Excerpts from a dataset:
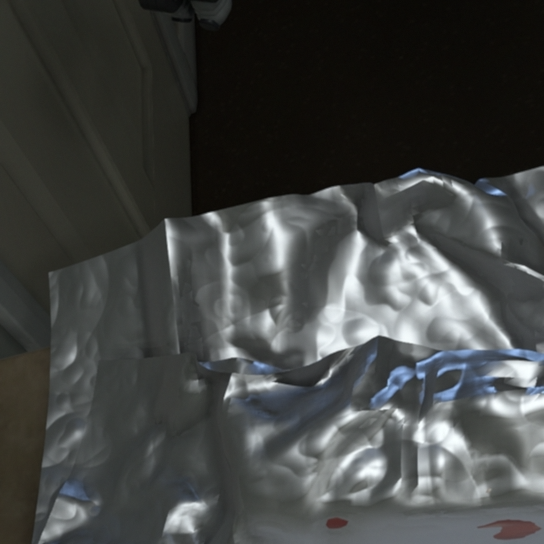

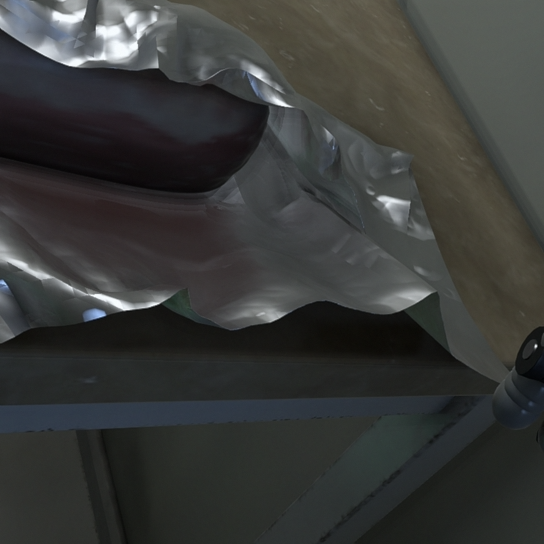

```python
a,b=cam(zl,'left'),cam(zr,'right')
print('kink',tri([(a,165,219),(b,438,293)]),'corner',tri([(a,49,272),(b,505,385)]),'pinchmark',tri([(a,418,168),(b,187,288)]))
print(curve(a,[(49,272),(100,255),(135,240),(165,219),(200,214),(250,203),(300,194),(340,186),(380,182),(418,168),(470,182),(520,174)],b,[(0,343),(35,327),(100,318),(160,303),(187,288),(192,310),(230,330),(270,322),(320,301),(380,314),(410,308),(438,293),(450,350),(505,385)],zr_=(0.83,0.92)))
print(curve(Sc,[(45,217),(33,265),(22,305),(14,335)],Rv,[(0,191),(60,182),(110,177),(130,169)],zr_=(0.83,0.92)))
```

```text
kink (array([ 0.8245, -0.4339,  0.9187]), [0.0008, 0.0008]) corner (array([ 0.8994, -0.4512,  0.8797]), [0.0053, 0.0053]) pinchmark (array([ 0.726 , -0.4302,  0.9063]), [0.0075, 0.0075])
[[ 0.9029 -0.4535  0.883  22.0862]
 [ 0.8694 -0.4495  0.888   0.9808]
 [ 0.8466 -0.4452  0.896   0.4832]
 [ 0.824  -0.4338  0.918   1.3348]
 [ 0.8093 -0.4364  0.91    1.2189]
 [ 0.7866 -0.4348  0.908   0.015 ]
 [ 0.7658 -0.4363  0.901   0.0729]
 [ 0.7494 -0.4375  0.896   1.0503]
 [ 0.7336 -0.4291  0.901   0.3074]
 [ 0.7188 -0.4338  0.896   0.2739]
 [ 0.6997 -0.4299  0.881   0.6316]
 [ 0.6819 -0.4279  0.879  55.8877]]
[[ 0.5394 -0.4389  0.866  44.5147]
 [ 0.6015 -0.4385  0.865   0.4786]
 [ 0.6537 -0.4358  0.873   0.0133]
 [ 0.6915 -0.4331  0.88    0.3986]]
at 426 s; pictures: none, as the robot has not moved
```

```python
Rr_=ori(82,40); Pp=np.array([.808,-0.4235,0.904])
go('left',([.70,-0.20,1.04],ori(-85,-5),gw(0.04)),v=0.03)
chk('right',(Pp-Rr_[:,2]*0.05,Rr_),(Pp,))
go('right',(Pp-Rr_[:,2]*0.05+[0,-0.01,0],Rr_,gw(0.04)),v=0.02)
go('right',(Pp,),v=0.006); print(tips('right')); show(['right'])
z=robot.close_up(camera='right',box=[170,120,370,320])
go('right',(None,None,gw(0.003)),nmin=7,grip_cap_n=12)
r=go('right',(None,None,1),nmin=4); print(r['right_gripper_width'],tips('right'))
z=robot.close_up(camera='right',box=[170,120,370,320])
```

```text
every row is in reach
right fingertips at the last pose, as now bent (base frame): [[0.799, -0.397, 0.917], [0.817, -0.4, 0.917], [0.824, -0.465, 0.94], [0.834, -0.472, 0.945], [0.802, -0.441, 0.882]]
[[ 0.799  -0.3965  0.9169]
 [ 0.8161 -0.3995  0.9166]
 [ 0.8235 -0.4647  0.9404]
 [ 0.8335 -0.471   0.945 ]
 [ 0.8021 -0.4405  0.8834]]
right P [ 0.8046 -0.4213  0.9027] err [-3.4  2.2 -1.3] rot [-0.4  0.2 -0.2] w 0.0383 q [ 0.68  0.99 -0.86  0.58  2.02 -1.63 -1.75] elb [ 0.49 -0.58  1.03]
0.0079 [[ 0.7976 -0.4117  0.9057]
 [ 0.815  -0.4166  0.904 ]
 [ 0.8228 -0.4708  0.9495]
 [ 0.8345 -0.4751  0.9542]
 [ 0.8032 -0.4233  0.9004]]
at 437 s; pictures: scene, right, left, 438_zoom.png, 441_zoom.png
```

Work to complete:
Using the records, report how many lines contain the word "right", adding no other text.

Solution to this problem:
11